5. Billing Late and Ignoring Aged Receivables

The mistake
Progress invoices go out once a month regardless of contract terms, retainage is not tracked separately, and nobody follows up until ninety days have passed.

Why it hurts

  • Cash drought. Payroll, fuel, and materials cannot wait for a GC to process slow paperwork.
  • Increased write‑offs. The longer an invoice sits, the less likely full payment becomes.
  • Strained supplier relationships. Slow incoming cash forces you to stretch outgoing payments, which hurts discounts and reputation.

How to fix it

  1. Align billing dates with contracts. If your contract allows billing on the twenty‑fifth based on percent complete, set calendar automation so pay applications go out that day without fail.
  2. Separate retainage in the general ledger. This prevents premature recognition and makes it easy to chase retainage once work finishes.
  3. Review aging weekly. Print a report grouped by 0‑30, 31‑60, 61‑90, and 91 plus days. Attach action steps: reminders, lien notices, or attorney letters, depending on the age of the debt.
  4. Use prompt‑payment laws. Texas public work requires owners to pay within thirty days or accrue interest. Citing the statute often shakes loose stalled checks.

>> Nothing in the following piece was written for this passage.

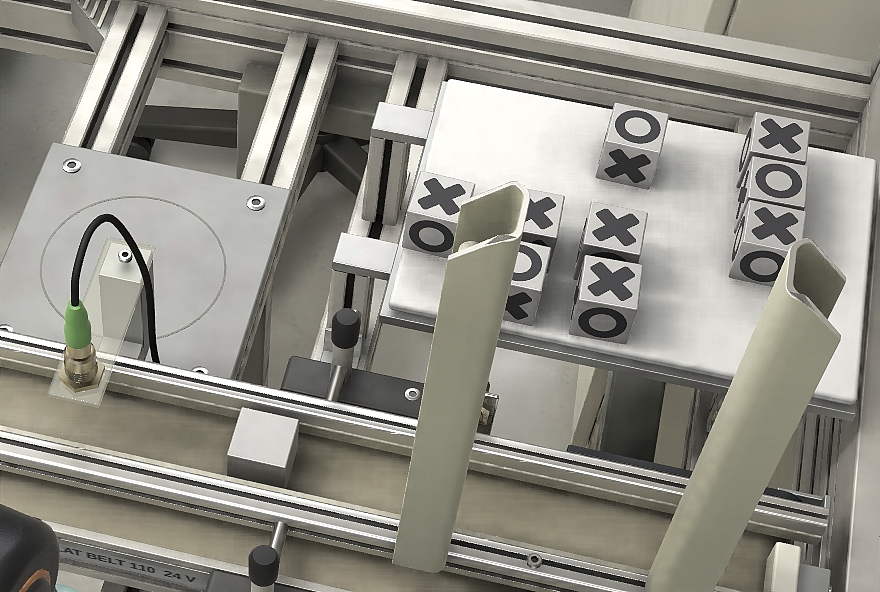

Case study: A Denton concrete subcontractor reduced average days sales outstanding from sixty‑two to forty‑eight after installing automatic reminders three days before due dates and sending a notice of intent to lien at forty‑five days.

Putting It All Together

Every mistake listed above drains cash but also carries a hidden cost. Poor records break trust with banks, bonding companies, and potential buyers if you ever decide to sell. Cleaning up one area often improves the others. For example, job costing produces accurate WIP schedules, which improve bond capacity, which in turn allows larger contracts that demand split bank accounts and better billing procedures. In other words, bookkeeping discipline builds a flywheel that spins faster over time.

Start with the low‑hanging fruit

  1. Open dedicated bank and credit accounts if they are not in place already.
  2. Build a basic construction chart of accounts, then code this week’s bills properly.
  3. Schedule a WIP meeting on the first business day of next month. Even a spreadsheet beats guessing.
  4. Create a digital folder for sales tax certificates and require crews to upload signed copies before work starts.
  5. Turn on automatic invoice reminders and review the aging report every Friday until it looks clean.

These five steps cost little more than time. Within a quarter, the books will offer insight instead of confusion. Owners who know their true costs, cash position, and tax exposure make better bids and sleep better at night.